Литмир - Электронная Библиотека
A
A

Сгущалась темнота. На Бобылиху опускалась ночь — тихая, чугунная, звезды на небе не увидишь.

Маруся Бобылева угадывалась лишь по белому платью. Посередине двора одинокое белое пятно. Вокруг, словно цветы на клумбе, светлые платья и кофточки девушек.

Гора изюбриная

Километра через три за Бобылихой узкая пешеходная тропинка все менее отчетливо виднелась в траве и наконец совсем пропала.

— В речку не войдем, а выкупаемся, — сказала Надюшка.

— Ну уж и выкупаемся, — усмехнулся Колька. — До времени пугаешься.

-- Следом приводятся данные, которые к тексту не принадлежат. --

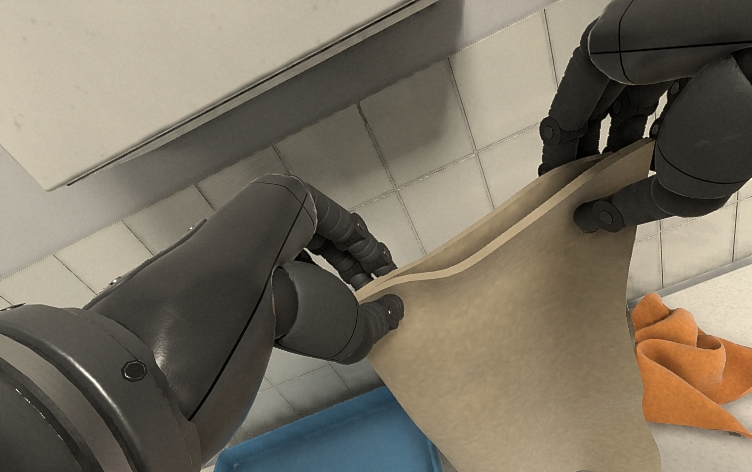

С его просмоленных бродней росинки скатывались не задерживаясь. Влага не проникала внутрь. Низкорослая трава не доходила и до колен. В новом костюме, с чалмой накомарника на голове, с ножом у пояса и ружьем за плечами, он вышагивал неторопливо и уверенно, как и положено промысловику, отправившемуся в дальнюю дорогу.

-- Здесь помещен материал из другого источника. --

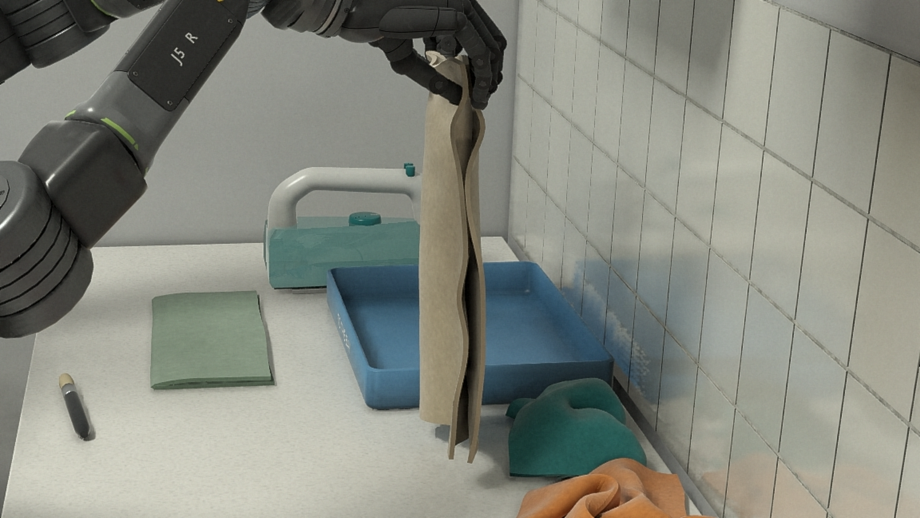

Их путь лежал по берегу Холодной, мимо поросших лесом гор, черемуховых зарослей. Иногда проходили возле рыжеватых, словно сложенных из кирпича, голых скал. Колька дивился, до чего же искусно поработала природа. Скалы напоминали древние развалившиеся замки — с амбразурами, с арками въездных ворот. Фотографии таких развалин Колька не раз встречал в исторических книжках.

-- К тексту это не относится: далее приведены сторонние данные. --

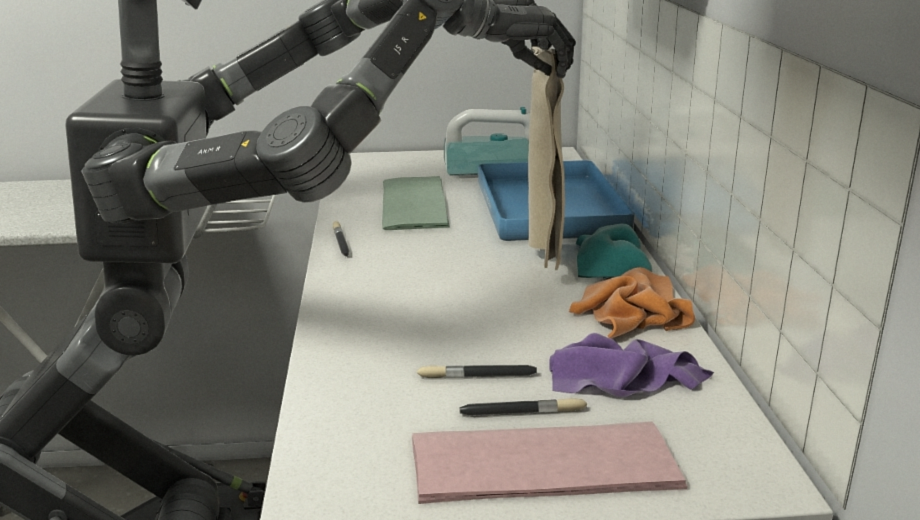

Надюшку мало интересовали красоты природы, ее больше занимала дорога. Девочка предпочитала кромку берега зеленой пойме.

Но вот песчаных и покрытых мелким галечником берегов не стало, их сменила сплошная высокотравная пойма. От леса до воды стояла густая трава. Порой она достигала плеч. Одежда стала влажной и холодной. Капельки росы, отливающие разноцветными огнями, перестали казаться Кольке дивными самоцветами, превратились в сотни противных ледяных дождинок, которые перемещались с листьев пырея на штаны и на рубаху, сыпались градом с цветов белоголовника. Закоченели руки, озябли ноги, тело охватила дрожь. Даже собаки утратили бравый, воинственный вид. Лохматый Горюй стал как будто более поджарым и длинным. Мурзик вообще походил на мокрую крысу. Но собаки не унывали, рвались вперед сквозь травяные джунгли. Иногда они возвращались, внезапно возникая из зарослей.

Надюшке приходилось труднее, чем Кольке. Она шла первой. Колька ожидал — вот запросит пощады. У девочки был плачевный вид. Коричневое платьице и шаровары промокли.

Дорогу им преградила скала. Из-под нее, с ревом и грохотом, дробясь на огромных гранитных камнях — шерлопах, вырывалась в Холодную подземная речушка.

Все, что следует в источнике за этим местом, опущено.